Advances in additive manufacturing have enabled a new generation of materials with advantageous properties inherent to their architecture. Recently, architected materials with periodic arrangements of plates, called plate-lattice materials, have been developed to reach theoretical least upper bounds for stiffness and strength of isotropic materials. This work investigates the buckling behavior of several plate-lattice architectures with relative densities between 0.5% to 25% when subjected to uniaxial compression.
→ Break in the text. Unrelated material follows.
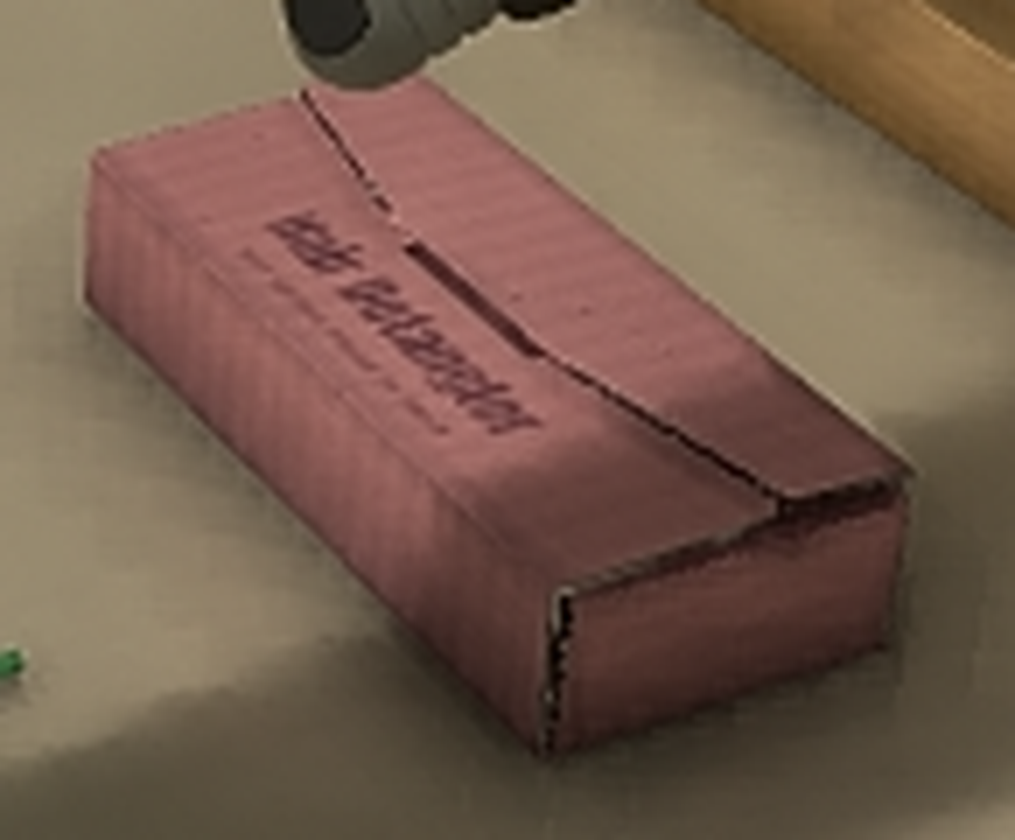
Finite element unit cell models with shell elements and periodic boundary conditions are used to simulate the buckling and post-buckling behavior of plate-lattices made from an elastic-perfectly plastic parent material. Five plate-lattice architectures with cubic symmetry are investigated — three anisotropic architectures (simple cubic, body-centered cubic, face-centered cubic) and two isotropic architectures (simple cubic and body-centered cubic combination, simple cubic and face-centered cubic combination). Geometric imperfections of varying amplitude are applied to determine the imperfection sensitivity of these plate-lattice materials, and to calculate their buckling knockdown factors. Consistent with the behavior of the elastic–plastic plate building blocks that comprise the lattice, this investigation reveals that plate-lattice materials are generally imperfection insensitive when their constituent plates become thinner and first bifurcation occurs in the elastic range away from the yield stress. When this occurs, the initial post-buckling behavior is stable and the ultimate strength can be many times higher than the initial buckling stress.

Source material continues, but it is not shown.